For this specific case, the best fix without changing functionality is to avoid dereferencing filePath when it may be null. Instead of calling filePath.toString() in the error message, we can build the message from values that are always available: basePath and fileName, both of which are validated as non-null at the top of the method. We can simply replace "System IO Error writing file: " + filePath.toString() + " " + e with "System IO Error writing file: " + basePath.resolve(fileName) + " " + e. This uses basePath.resolve(fileName) again purely for string construction; even if that throws, it would be another RuntimeException being thrown from within the catch, which is acceptable and does not reintroduce a null dereference.

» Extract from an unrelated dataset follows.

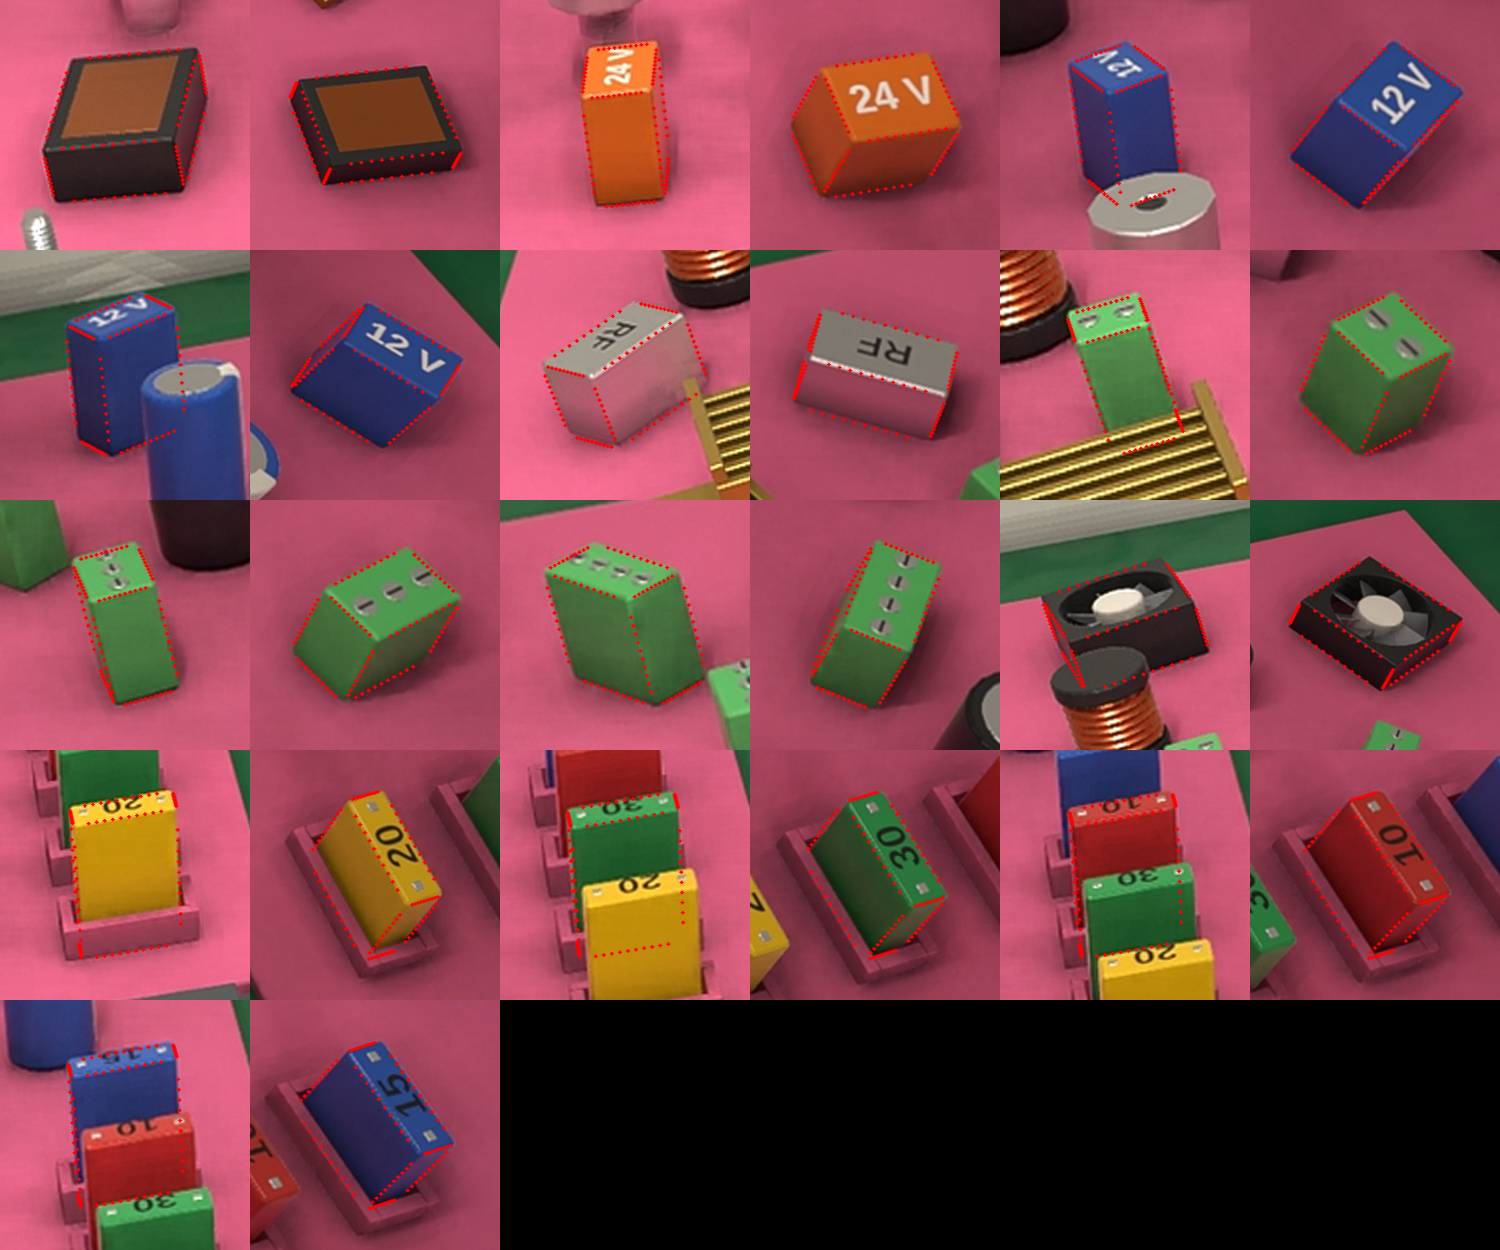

Alternatively, we could fall back to a literal that indicates an unknown path, but using basePath and fileName preserves nearly identical functionality.
Only the catch block in putFileBytes (lines 135–137) of src/test/java/org/apache/datasketches/common/TestUtil.java needs to change. No new imports or methods are required.
| @@ -133,7 +133,8 @@ | ||
| filePath = basePath.resolve(fileName); | ||
| Files.write(filePath, bytes); | ||
| } catch (IOException e) { | ||
| throw new RuntimeException("System IO Error writing file: " + filePath.toString() + " " + e); | ||
| throw new RuntimeException( | ||
| "System IO Error writing file: " + basePath.resolve(fileName) + " " + e); | ||
| } | ||
| } | ||
| } |
This replaces a bunch of methods attempting to read file bytes that were not robust, especially in a Windows OS environment.
This is a far simpler and more robust and modern solution that is only one method.